Canadian ties to Iceland don’t just end with Manitoba. The first Europeans to land in North American were Vikings from Iceland… and I visited that spot, L’Anse aux Meadows, a few years ago! Nowadays, New Iceland remains the one spot in Canada with strong Icelandic heritage, with annual summer festivals, but unfortunately, the language is no longer widely spoken, nor is the food available. Flags and the telltale family home signs and surnames give away the history, but even without it, it seems like a beautiful place to be.

Further down the road, still within New Iceland, is Arborg. As a casual fan of curling, and as someone who appreciates kitschy small-town “world’s largest” sculptures, I couldn’t resist a stop…

Passing through three hours of flat, Saskatchewan-like farmland with the occasional grain elevator, we also made one quick stop at the Narrows, so named for the easiest spot to cross Lake Manitoba. Is it always this windy there? We have no idea how people could possibly fish in those conditions.

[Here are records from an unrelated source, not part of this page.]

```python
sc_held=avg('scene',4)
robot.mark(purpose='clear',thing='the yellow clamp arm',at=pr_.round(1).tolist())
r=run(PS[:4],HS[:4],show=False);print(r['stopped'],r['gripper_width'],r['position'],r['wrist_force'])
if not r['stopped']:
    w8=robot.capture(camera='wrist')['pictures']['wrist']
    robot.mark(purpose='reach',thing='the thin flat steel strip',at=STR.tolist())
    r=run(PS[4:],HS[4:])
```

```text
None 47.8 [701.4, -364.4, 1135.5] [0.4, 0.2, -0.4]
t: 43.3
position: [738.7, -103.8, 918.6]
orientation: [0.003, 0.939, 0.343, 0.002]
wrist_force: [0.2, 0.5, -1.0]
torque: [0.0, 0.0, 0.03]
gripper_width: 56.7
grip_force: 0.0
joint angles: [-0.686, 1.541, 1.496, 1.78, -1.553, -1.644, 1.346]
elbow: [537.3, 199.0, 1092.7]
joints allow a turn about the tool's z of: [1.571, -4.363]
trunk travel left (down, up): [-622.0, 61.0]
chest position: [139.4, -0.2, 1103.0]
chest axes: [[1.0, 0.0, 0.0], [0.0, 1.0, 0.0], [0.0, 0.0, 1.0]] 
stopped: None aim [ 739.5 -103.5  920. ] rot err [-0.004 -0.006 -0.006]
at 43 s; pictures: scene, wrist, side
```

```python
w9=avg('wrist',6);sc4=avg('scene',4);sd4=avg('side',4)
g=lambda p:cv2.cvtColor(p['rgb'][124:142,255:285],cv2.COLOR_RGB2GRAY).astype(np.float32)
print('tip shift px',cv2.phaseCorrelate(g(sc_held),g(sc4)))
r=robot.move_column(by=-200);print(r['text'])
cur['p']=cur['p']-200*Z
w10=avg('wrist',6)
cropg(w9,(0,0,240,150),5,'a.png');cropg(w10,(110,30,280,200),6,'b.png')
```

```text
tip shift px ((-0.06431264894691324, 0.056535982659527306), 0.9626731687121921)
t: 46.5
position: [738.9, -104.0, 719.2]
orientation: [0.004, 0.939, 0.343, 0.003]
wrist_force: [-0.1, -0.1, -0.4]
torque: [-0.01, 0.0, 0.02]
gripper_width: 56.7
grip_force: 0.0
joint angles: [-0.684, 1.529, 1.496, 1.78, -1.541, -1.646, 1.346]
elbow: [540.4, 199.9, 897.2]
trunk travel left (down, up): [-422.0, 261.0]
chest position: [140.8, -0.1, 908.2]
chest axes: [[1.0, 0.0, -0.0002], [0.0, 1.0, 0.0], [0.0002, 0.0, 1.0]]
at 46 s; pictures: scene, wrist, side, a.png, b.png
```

The landscape changed gradually but quickly to hills and forests as we approached our destination: Riding Mountain National Park, whose existence I only just learned of after booking the accommodation. Heh. Not knowing what we were in for, we took the Brûlé Trail to Kinosao Lake — “oh, it’s getting dark soon, let’s just do a quick short 45 minute walk after all that driving.” The trail itself? Well, as residents of BC, it’s pleasant but not much to write home about. But as soon as we got to the lake in golden hour…

…There was a canoe with paddles and life jackets next to the dock, and no one around! And so, we canoed ourselves to a beaver dam (then collided into it by accident), marvelled at the silence, and the fact that we weren’t trekking 10 hours to somewhere remote just to experience this. Just a magical moment, living in a Canadian postcard.

Oh, that’s not all. With about half an hour to spare, we made it out to enjoy the setting sun on the much larger Clear Lake, walking lakeside around Wasagaming before darkness and a lovely un-festive but still warm Thanksgiving dinner.

Driving half an hour in complete darkness to our accommodation, the Fairmount B&B located six kilometres on an unlit gravel road off the main highway to Minnedosa, we found ourselves the only guests at a beautifully kept 107 year old farmhouse. We had our own little Thanksgiving moment, sharing some supermarket pumpkin pie we brought over some farm-grown tea and conversation with the lovely host Susan. But before we truly settled in… hey, it’s really, really dark out here, shall we check out the Milky Way?

Well, we never saw it. Instead…

Whew. That’s a whole lot of Canada in one day. Waking up the next morning, we decided to slow down and enjoy our surroundings a little, finally able to see the farm in daylight and realising our accommodation was a destination unto itself. After a farm-fresh breakfast and conversation, Susan took us around her property, garden, and animals, sharing the remarkable history of both the farm as it started with a widowed mother of six, and Susan’s own fish-out-of-water story, a city-born person moving to the country 50 years ago, holding a bunch of eclectic jobs over the years.

But oh, stereotypical Canada wasn’t quite done with us yet. Saying goodbye to Susan, we decided to drive up to Riding Mountain one more time before driving three hours back to Winnipeg, and we were lucky enough to run into the park’s resident herd of bison, just next to the road for us to stare at for an hour.

And what was supposed to be an uneventful drive back turned into something else, as we decided to stop in Portage la Prairie to stretch our legs a bit… just as thousands of Canada geese decided to descend for the evening. I mean, in Vancouver, I hate them as they’re a public nuisance, but even I have to admit that this was a pretty beautiful sight and couldn’t believe our luck.

We just threw up our hands and took the long way back to Winnipeg.

I thought I’d seen it all, having travelled so much of my own country over the years. And this was just two autumn days in Manitoba. Wow. We’ve barely even scratched the surface.